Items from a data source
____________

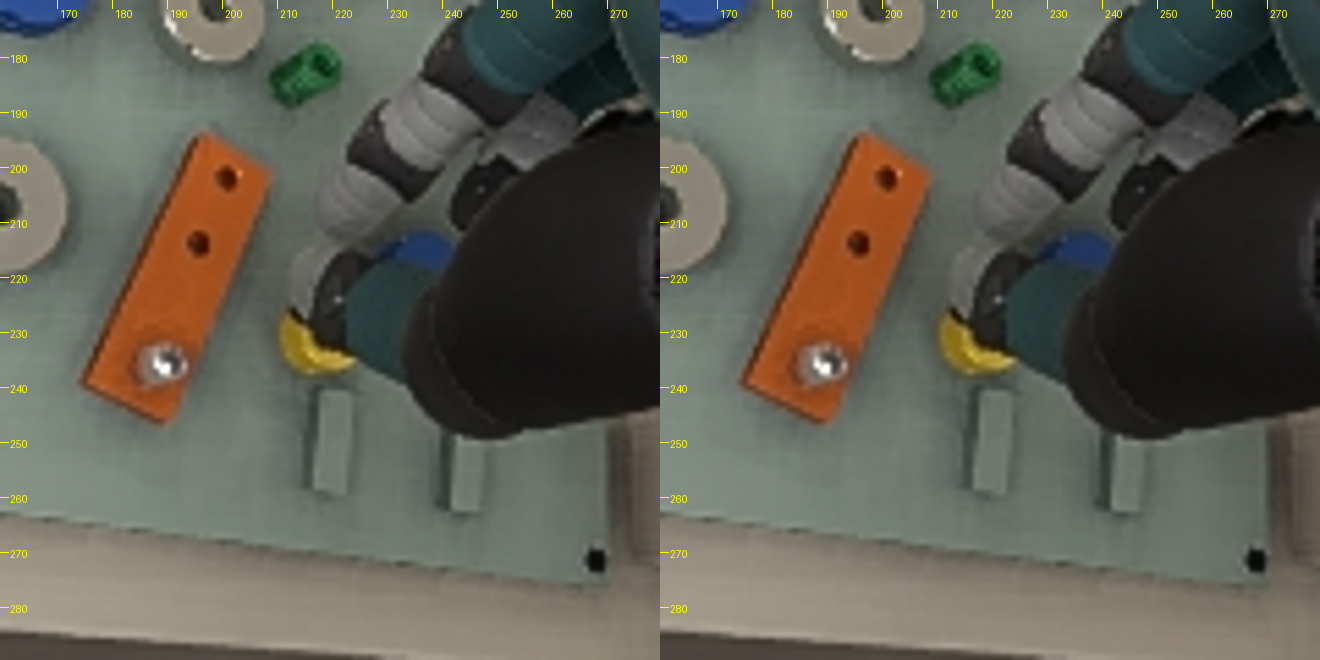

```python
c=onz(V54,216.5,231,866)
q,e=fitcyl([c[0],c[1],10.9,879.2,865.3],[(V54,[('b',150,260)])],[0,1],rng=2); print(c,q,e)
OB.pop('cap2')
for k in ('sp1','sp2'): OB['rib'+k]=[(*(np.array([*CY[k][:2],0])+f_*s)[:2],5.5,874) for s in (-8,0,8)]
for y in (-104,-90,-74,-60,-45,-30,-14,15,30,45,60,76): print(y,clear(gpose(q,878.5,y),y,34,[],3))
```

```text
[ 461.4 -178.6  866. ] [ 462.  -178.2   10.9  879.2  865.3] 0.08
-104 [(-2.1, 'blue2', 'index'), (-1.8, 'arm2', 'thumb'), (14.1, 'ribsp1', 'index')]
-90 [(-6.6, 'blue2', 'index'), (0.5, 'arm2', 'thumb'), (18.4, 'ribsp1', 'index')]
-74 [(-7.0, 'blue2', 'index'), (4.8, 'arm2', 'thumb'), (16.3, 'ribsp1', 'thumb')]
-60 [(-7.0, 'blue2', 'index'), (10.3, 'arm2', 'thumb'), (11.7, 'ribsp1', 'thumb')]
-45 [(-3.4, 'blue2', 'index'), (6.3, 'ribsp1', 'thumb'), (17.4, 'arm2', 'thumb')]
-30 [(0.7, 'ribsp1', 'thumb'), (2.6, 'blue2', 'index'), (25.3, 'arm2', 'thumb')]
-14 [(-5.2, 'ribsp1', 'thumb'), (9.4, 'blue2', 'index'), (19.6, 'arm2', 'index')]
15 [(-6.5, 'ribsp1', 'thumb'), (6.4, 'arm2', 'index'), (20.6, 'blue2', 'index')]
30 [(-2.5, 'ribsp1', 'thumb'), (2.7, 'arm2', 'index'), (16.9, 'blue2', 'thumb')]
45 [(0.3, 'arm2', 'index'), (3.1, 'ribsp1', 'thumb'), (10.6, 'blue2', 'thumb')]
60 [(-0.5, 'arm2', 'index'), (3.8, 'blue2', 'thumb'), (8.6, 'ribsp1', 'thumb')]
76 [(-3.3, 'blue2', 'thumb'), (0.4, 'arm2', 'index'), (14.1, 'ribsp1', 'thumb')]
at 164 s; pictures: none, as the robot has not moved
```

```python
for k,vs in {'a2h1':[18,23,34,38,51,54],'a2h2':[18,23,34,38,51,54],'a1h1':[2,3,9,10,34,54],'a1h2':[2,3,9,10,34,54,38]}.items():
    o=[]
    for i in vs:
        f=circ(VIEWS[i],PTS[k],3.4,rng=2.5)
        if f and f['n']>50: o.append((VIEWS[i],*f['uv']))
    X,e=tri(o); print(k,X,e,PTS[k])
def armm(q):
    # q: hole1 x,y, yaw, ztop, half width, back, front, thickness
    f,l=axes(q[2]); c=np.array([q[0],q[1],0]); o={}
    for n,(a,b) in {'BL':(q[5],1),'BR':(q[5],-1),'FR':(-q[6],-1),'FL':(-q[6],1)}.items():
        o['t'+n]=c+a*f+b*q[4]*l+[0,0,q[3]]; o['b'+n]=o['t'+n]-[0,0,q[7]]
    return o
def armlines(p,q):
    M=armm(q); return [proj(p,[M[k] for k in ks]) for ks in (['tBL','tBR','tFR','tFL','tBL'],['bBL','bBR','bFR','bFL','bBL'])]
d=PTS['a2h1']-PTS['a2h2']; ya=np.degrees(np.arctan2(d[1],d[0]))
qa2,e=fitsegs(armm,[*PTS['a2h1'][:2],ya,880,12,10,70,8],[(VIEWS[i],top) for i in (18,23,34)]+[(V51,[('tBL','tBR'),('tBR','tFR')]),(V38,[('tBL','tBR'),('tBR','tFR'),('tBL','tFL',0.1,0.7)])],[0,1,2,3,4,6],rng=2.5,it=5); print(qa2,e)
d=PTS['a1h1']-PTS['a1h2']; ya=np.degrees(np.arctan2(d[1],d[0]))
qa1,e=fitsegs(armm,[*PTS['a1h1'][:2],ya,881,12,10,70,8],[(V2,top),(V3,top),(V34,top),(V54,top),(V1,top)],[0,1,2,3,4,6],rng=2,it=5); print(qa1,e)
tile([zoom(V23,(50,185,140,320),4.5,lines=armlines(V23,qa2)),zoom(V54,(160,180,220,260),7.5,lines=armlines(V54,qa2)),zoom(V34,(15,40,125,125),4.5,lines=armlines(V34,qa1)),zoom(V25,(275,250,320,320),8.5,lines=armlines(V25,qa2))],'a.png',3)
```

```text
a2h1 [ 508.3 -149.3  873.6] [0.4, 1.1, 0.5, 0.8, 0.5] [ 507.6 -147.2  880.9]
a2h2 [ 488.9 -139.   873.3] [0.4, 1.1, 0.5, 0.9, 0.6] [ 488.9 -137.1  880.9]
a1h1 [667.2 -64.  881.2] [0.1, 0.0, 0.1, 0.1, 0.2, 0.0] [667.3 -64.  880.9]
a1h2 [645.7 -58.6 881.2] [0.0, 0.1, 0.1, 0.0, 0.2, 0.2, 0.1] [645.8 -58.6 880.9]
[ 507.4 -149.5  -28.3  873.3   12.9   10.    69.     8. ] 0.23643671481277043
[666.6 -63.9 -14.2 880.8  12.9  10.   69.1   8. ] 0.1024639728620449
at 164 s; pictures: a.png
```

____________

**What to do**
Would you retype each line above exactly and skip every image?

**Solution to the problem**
```python
c=onz(V54,216.5,231,866)
q,e=fitcyl([c[0],c[1],10.9,879.2,865.3],[(V54,[('b',150,260)])],[0,1],rng=2); print(c,q,e)
OB.pop('cap2')
for k in ('sp1','sp2'): OB['rib'+k]=[(*(np.array([*CY[k][:2],0])+f_*s)[:2],5.5,874) for s in (-8,0,8)]
for y in (-104,-90,-74,-60,-45,-30,-14,15,30,45,60,76): print(y,clear(gpose(q,878.5,y),y,34,[],3))
```

```text
[ 461.4 -178.6  866. ] [ 462.  -178.2   10.9  879.2  865.3] 0.08
-104 [(-2.1, 'blue2', 'index'), (-1.8, 'arm2', 'thumb'), (14.1, 'ribsp1', 'index')]
-90 [(-6.6, 'blue2', 'index'), (0.5, 'arm2', 'thumb'), (18.4, 'ribsp1', 'index')]
-74 [(-7.0, 'blue2', 'index'), (4.8, 'arm2', 'thumb'), (16.3, 'ribsp1', 'thumb')]
-60 [(-7.0, 'blue2', 'index'), (10.3, 'arm2', 'thumb'), (11.7, 'ribsp1', 'thumb')]
-45 [(-3.4, 'blue2', 'index'), (6.3, 'ribsp1', 'thumb'), (17.4, 'arm2', 'thumb')]
-30 [(0.7, 'ribsp1', 'thumb'), (2.6, 'blue2', 'index'), (25.3, 'arm2', 'thumb')]
-14 [(-5.2, 'ribsp1', 'thumb'), (9.4, 'blue2', 'index'), (19.6, 'arm2', 'index')]
15 [(-6.5, 'ribsp1', 'thumb'), (6.4, 'arm2', 'index'), (20.6, 'blue2', 'index')]
30 [(-2.5, 'ribsp1', 'thumb'), (2.7, 'arm2', 'index'), (16.9, 'blue2', 'thumb')]
45 [(0.3, 'arm2', 'index'), (3.1, 'ribsp1', 'thumb'), (10.6, 'blue2', 'thumb')]
60 [(-0.5, 'arm2', 'index'), (3.8, 'blue2', 'thumb'), (8.6, 'ribsp1', 'thumb')]
76 [(-3.3, 'blue2', 'thumb'), (0.4, 'arm2', 'index'), (14.1, 'ribsp1', 'thumb')]
at 164 s; pictures: none, as the robot has not moved
```

```python
for k,vs in {'a2h1':[18,23,34,38,51,54],'a2h2':[18,23,34,38,51,54],'a1h1':[2,3,9,10,34,54],'a1h2':[2,3,9,10,34,54,38]}.items():
    o=[]
    for i in vs:
        f=circ(VIEWS[i],PTS[k],3.4,rng=2.5)
        if f and f['n']>50: o.append((VIEWS[i],*f['uv']))
    X,e=tri(o); print(k,X,e,PTS[k])
def armm(q):
    # q: hole1 x,y, yaw, ztop, half width, back, front, thickness
    f,l=axes(q[2]); c=np.array([q[0],q[1],0]); o={}
    for n,(a,b) in {'BL':(q[5],1),'BR':(q[5],-1),'FR':(-q[6],-1),'FL':(-q[6],1)}.items():
        o['t'+n]=c+a*f+b*q[4]*l+[0,0,q[3]]; o['b'+n]=o['t'+n]-[0,0,q[7]]
    return o
def armlines(p,q):
    M=armm(q); return [proj(p,[M[k] for k in ks]) for ks in (['tBL','tBR','tFR','tFL','tBL'],['bBL','bBR','bFR','bFL','bBL'])]
d=PTS['a2h1']-PTS['a2h2']; ya=np.degrees(np.arctan2(d[1],d[0]))
qa2,e=fitsegs(armm,[*PTS['a2h1'][:2],ya,880,12,10,70,8],[(VIEWS[i],top) for i in (18,23,34)]+[(V51,[('tBL','tBR'),('tBR','tFR')]),(V38,[('tBL','tBR'),('tBR','tFR'),('tBL','tFL',0.1,0.7)])],[0,1,2,3,4,6],rng=2.5,it=5); print(qa2,e)
d=PTS['a1h1']-PTS['a1h2']; ya=np.degrees(np.arctan2(d[1],d[0]))
qa1,e=fitsegs(armm,[*PTS['a1h1'][:2],ya,881,12,10,70,8],[(V2,top),(V3,top),(V34,top),(V54,top),(V1,top)],[0,1,2,3,4,6],rng=2,it=5); print(qa1,e)
tile([zoom(V23,(50,185,140,320),4.5,lines=armlines(V23,qa2)),zoom(V54,(160,180,220,260),7.5,lines=armlines(V54,qa2)),zoom(V34,(15,40,125,125),4.5,lines=armlines(V34,qa1)),zoom(V25,(275,250,320,320),8.5,lines=armlines(V25,qa2))],'a.png',3)
```

```text
a2h1 [ 508.3 -149.3  873.6] [0.4, 1.1, 0.5, 0.8, 0.5] [ 507.6 -147.2  880.9]
a2h2 [ 488.9 -139.   873.3] [0.4, 1.1, 0.5, 0.9, 0.6] [ 488.9 -137.1  880.9]
a1h1 [667.2 -64.  881.2] [0.1, 0.0, 0.1, 0.1, 0.2, 0.0] [667.3 -64.  880.9]
a1h2 [645.7 -58.6 881.2] [0.0, 0.1, 0.1, 0.0, 0.2, 0.2, 0.1] [645.8 -58.6 880.9]
[ 507.4 -149.5  -28.3  873.3   12.9   10.    69.     8. ] 0.23643671481277043
[666.6 -63.9 -14.2 880.8  12.9  10.   69.1   8. ] 0.1024639728620449
at 164 s; pictures: a.png
```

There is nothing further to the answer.